It's easy to imagine that those of us here in the early years of the 21st century are at a peak moment of science. We must be special because we exist right now, and are witnessing the wonders of the world as it is right now. It's helpful to remember, though, that everyone currently alive on the face of the Earth just occupies a tiny marker along the long, long line of human history.
Luckily, one of those markers arrives across the United States with the total solar eclipse of Monday, Aug. 21. "For us to come together in the country, this is a really amazing chance to just open the public's eyes to wonder, and get people to think about the most amazing natural phenomenon that can happen on the surface of the Earth," said Angela DesJardin, the principal investigator of the Eclipse Ballooning Project and director of the Montana Space Grant Consortium, during a NASA press conference in June. "It gets people to wonder and think about what's going on in the cosmos and come together in that very human way."
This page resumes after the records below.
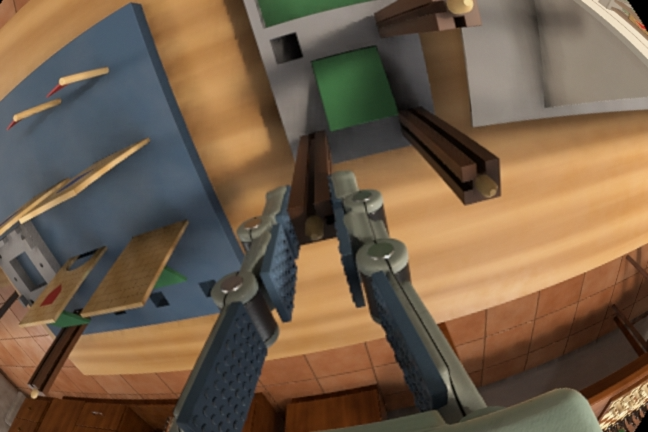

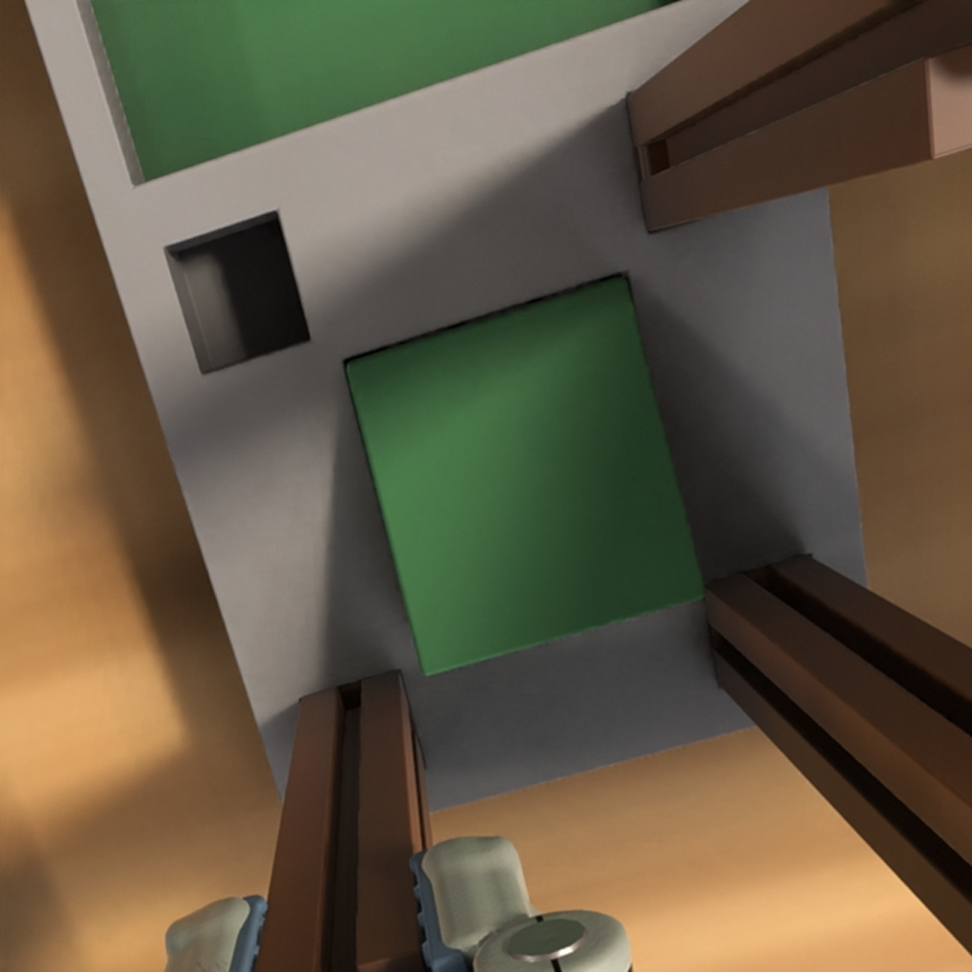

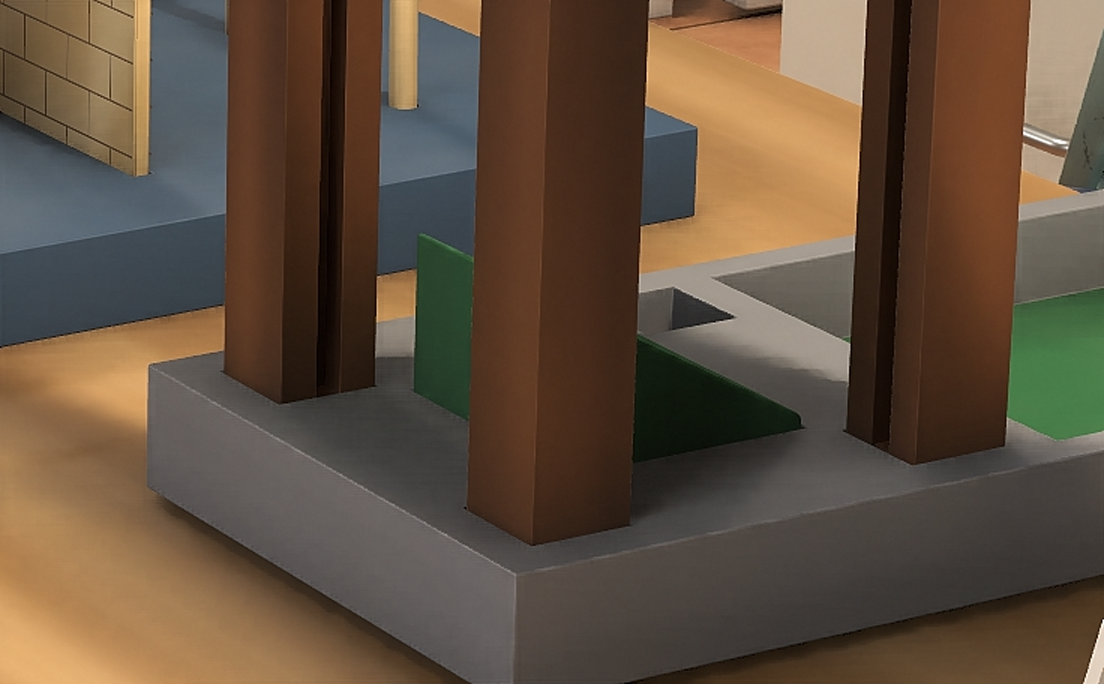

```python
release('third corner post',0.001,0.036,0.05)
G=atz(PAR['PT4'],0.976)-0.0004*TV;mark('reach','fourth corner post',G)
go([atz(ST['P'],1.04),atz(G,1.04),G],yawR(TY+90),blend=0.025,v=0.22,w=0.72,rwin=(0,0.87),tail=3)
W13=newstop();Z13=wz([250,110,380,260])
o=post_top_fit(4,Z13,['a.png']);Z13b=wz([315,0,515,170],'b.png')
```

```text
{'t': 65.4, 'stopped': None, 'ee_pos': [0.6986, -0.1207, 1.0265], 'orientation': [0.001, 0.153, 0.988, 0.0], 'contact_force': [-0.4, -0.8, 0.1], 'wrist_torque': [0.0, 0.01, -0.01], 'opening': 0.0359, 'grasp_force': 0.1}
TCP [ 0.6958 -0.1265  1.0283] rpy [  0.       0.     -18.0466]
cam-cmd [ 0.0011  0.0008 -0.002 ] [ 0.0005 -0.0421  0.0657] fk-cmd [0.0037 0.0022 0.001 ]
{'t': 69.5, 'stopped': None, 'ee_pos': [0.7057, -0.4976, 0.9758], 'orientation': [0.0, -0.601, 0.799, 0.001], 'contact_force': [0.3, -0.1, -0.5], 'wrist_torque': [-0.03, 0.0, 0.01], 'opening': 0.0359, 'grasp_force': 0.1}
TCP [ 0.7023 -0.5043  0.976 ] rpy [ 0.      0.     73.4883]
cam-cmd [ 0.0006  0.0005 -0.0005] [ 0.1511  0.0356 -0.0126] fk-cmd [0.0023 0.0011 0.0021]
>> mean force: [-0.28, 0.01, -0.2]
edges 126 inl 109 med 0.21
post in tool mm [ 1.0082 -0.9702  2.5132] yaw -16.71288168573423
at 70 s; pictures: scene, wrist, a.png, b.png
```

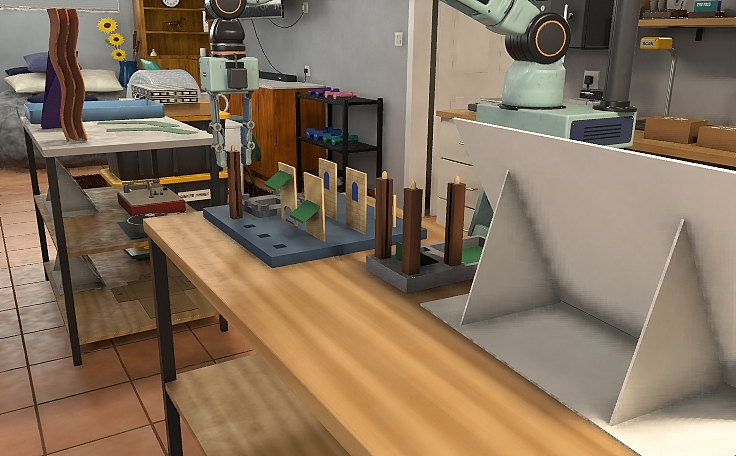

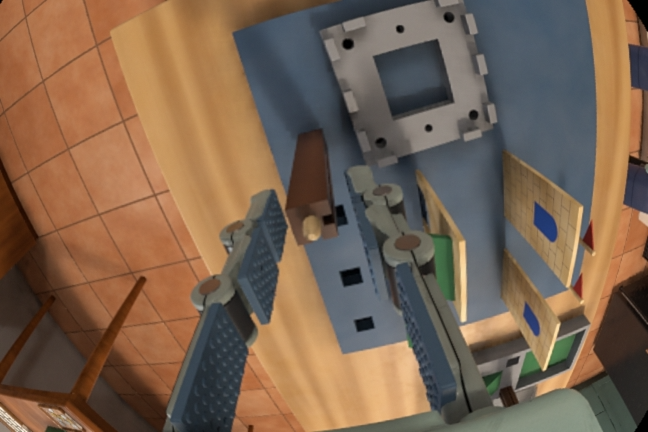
And so when something like a total solar eclipse comes calling, remember that people in the past, and all over the world, marveled at the same phenomenon — themselves sitting at their respective peaks of human advancement, even if from today's vantage they seem quaint and outdated. So too will we, in decades and centuries to come. For now, though, enjoy an eclipse if and as you can.
Now That's Interesting
By photographing stars near the sun during totality of the May 29, 1919, solar eclipse, scientist Sir Arthur Eddington showed that gravity could bend light, validating Albert Einstein's theory of general relativity.